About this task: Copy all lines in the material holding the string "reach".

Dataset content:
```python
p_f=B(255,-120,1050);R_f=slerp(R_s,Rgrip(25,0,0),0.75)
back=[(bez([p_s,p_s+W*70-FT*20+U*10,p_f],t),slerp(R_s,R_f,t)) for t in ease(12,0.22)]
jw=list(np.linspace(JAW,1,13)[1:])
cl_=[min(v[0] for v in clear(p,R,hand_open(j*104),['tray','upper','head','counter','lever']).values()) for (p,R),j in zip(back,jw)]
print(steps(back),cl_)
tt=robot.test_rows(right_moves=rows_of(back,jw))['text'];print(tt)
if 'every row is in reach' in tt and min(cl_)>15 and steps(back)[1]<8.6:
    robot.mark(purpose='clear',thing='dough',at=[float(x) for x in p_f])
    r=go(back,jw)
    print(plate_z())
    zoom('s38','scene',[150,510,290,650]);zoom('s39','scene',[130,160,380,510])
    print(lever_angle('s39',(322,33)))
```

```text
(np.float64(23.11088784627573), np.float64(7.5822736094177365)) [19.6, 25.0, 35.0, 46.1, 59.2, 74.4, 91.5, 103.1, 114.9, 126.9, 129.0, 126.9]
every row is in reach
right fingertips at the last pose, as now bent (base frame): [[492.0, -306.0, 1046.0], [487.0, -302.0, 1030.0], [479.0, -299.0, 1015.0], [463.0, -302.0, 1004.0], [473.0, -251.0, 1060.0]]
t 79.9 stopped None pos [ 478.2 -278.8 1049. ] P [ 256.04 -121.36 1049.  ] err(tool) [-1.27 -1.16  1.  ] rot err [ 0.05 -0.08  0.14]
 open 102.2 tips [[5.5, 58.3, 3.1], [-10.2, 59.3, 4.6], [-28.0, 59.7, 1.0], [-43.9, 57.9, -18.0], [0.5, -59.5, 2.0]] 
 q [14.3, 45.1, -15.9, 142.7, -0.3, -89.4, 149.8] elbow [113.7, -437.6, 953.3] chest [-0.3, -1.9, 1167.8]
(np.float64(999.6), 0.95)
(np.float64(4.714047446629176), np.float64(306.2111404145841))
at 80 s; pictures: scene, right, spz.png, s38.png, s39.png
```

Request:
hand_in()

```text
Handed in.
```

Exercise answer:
if 'every row is in reach' in tt and min(cl_)>15 and steps(back)[1]<8.6:
every row is in reach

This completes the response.